This paper will take as a case study the relationship between Pindar’s Olympian 10, for the Olympic victory of a West Locrian youth in 476, and the ‘Hero of Temesa’ legend that grew up around Locri’s most famous boxer of that era, Euthymus, also an Olympic victor in 476. The legend dates to around this period (Currie, “Euthymos,” JHS 2002), but is a ‘low’ text, lacking authorship, a defined form or a fixed date. When considered together these two texts illuminate a code against which each can be interpreted (relation to “Hellas,” money, cult, Syracuse), but neither makes explicit reference to the other, so that their relation is formed by their shared ideological contest.

There is thus no question of an allusion here, but there is an intertextual relationship. This intertextuality should be understood in Bakhtinian terms: the texts compete over the same ground, rewrite elements of the other’s visions, and can only be properly understood within this combative relationship (Bakhtin, Dialogic Imagination, 1981).

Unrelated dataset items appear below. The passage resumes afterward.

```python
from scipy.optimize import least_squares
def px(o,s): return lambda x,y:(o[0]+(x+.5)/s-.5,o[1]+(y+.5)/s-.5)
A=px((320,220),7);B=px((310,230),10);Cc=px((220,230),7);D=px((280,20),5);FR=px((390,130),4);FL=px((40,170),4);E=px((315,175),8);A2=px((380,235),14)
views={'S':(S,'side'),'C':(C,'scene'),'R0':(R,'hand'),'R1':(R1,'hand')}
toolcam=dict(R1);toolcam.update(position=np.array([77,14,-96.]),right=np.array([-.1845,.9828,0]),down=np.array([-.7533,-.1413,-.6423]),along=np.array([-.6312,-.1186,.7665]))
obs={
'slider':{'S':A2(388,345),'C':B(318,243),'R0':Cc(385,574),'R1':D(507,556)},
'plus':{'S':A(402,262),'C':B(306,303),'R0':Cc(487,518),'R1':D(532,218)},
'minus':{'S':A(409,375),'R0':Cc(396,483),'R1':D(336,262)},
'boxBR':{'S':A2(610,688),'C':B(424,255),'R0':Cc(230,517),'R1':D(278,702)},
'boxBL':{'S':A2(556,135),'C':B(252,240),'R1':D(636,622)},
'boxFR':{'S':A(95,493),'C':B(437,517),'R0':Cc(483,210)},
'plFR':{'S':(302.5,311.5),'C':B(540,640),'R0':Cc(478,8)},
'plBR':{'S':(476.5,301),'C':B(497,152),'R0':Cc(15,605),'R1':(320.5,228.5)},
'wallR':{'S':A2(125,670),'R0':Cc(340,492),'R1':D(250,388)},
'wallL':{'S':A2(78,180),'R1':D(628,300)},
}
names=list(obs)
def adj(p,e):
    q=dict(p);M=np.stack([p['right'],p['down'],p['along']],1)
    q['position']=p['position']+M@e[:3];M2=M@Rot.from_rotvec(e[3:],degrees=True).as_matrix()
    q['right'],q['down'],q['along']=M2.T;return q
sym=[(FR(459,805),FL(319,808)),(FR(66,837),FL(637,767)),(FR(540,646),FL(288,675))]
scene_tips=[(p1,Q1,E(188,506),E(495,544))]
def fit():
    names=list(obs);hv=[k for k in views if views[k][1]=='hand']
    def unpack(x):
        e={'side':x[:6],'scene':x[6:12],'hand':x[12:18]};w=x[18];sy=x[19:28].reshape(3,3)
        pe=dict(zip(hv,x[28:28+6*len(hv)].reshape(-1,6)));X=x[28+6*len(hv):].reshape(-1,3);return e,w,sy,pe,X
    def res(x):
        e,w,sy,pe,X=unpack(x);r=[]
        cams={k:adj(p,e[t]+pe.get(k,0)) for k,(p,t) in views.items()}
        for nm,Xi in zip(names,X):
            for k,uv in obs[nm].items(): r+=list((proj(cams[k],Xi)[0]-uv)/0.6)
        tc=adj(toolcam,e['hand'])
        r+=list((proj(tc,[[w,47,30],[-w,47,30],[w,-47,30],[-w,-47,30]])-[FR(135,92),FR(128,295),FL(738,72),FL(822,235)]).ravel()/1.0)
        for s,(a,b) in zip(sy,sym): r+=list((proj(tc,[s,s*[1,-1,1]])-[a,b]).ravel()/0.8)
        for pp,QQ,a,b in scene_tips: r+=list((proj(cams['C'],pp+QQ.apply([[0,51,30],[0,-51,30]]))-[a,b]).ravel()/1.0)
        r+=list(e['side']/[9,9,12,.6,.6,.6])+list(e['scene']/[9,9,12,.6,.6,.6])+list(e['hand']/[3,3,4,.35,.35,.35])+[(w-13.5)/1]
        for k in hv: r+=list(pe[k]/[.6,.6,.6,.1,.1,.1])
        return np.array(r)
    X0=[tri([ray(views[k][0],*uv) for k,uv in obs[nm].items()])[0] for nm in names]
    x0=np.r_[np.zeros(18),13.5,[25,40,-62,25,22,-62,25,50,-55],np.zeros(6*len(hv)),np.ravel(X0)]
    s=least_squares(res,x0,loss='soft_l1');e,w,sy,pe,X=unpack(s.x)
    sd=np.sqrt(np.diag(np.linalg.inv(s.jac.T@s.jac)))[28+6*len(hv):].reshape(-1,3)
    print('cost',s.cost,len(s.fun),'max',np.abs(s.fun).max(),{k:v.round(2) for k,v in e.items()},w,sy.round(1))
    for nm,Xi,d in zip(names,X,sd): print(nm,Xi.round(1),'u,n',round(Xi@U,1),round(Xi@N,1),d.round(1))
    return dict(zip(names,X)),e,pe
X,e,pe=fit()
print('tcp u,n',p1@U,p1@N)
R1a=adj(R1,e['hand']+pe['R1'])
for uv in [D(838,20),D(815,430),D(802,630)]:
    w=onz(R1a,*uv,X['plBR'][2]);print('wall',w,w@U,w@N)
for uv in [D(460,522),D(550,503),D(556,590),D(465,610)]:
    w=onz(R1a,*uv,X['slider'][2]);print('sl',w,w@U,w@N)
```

Neither text is strictly necessary to the intelligibility of the other – the larger code is the key, not the individual text – and thus temporal priority is not at issue either.

One of the questions this panel has posed is what must happen to intertextual criticism if it is to be extended to a broader range of media; one answer, for low media such as anecdotes, is that intertextualities must cease to be framed by the same forms as allusion and returned to their roots in Bakhtinian social linguistics.